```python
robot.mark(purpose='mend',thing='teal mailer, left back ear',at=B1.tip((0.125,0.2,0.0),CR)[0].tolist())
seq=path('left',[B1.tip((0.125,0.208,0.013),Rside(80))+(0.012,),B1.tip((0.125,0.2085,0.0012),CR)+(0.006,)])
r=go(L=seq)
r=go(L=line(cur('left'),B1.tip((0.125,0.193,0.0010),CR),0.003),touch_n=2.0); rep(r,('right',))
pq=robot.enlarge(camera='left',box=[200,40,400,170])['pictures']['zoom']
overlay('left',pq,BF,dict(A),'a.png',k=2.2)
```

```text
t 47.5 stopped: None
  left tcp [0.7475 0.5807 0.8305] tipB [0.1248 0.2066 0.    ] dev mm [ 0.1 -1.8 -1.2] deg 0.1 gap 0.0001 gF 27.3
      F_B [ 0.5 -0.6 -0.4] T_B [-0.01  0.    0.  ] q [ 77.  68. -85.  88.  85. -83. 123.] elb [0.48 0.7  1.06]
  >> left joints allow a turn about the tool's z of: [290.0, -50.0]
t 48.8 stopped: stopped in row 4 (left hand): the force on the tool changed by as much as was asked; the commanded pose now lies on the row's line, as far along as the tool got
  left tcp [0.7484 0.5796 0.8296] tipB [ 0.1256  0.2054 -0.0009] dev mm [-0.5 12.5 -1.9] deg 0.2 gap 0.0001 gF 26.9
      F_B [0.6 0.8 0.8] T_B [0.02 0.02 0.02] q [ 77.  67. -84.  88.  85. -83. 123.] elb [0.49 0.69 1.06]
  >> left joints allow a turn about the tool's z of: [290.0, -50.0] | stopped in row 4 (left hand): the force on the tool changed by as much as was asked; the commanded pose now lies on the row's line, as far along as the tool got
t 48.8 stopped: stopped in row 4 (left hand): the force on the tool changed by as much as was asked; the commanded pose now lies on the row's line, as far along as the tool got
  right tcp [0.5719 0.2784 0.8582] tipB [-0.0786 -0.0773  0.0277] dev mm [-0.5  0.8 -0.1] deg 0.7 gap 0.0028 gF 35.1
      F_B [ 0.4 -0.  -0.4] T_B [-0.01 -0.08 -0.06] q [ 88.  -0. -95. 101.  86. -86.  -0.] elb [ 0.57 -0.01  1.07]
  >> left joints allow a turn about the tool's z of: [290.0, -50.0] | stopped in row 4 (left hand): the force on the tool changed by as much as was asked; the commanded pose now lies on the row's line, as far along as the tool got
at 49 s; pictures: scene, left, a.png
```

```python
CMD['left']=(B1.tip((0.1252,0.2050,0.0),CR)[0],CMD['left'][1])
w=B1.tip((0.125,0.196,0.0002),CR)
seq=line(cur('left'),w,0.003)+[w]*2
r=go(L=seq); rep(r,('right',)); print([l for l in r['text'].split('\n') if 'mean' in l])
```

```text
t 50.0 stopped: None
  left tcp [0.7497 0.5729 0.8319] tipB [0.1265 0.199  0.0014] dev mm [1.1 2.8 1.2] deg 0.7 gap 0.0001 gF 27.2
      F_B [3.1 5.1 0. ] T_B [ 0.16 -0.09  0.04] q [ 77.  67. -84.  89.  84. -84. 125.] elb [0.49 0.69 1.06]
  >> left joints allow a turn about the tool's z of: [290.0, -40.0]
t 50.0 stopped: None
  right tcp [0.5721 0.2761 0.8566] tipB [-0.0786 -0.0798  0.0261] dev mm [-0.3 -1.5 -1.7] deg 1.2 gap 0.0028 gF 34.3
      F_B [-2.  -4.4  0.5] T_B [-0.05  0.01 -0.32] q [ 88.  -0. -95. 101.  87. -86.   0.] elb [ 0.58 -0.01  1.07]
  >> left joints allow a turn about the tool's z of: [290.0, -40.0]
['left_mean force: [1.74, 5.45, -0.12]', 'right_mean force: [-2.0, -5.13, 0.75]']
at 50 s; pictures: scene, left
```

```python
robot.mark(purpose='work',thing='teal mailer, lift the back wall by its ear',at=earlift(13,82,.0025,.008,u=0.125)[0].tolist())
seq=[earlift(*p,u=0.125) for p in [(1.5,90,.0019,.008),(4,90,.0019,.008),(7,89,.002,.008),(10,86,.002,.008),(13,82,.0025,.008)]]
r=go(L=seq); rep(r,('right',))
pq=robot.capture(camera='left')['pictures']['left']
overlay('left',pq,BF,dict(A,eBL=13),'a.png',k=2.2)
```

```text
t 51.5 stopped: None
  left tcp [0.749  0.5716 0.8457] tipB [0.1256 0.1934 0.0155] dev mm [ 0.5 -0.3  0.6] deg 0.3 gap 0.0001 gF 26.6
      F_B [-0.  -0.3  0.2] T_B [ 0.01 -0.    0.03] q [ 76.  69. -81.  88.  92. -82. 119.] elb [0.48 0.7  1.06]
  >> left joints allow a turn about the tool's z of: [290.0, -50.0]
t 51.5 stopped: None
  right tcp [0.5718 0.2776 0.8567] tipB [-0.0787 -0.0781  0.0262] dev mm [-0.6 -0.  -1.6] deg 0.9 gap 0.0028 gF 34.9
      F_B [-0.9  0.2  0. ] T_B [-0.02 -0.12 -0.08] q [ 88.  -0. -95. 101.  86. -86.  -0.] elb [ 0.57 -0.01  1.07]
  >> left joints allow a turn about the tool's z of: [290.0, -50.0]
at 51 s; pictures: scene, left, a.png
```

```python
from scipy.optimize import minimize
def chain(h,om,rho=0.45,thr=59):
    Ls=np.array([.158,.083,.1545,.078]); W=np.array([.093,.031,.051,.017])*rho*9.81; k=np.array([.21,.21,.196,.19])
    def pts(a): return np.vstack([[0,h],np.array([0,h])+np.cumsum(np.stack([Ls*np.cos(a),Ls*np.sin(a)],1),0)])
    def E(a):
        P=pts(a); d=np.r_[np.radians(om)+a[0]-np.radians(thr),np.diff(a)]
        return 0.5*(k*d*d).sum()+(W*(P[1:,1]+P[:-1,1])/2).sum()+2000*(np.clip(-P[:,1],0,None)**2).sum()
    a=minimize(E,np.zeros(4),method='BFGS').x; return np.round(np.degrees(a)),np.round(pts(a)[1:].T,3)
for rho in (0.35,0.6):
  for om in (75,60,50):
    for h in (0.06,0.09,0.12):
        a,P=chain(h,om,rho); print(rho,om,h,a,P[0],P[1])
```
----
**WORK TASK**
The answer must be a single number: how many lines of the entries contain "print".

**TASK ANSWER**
2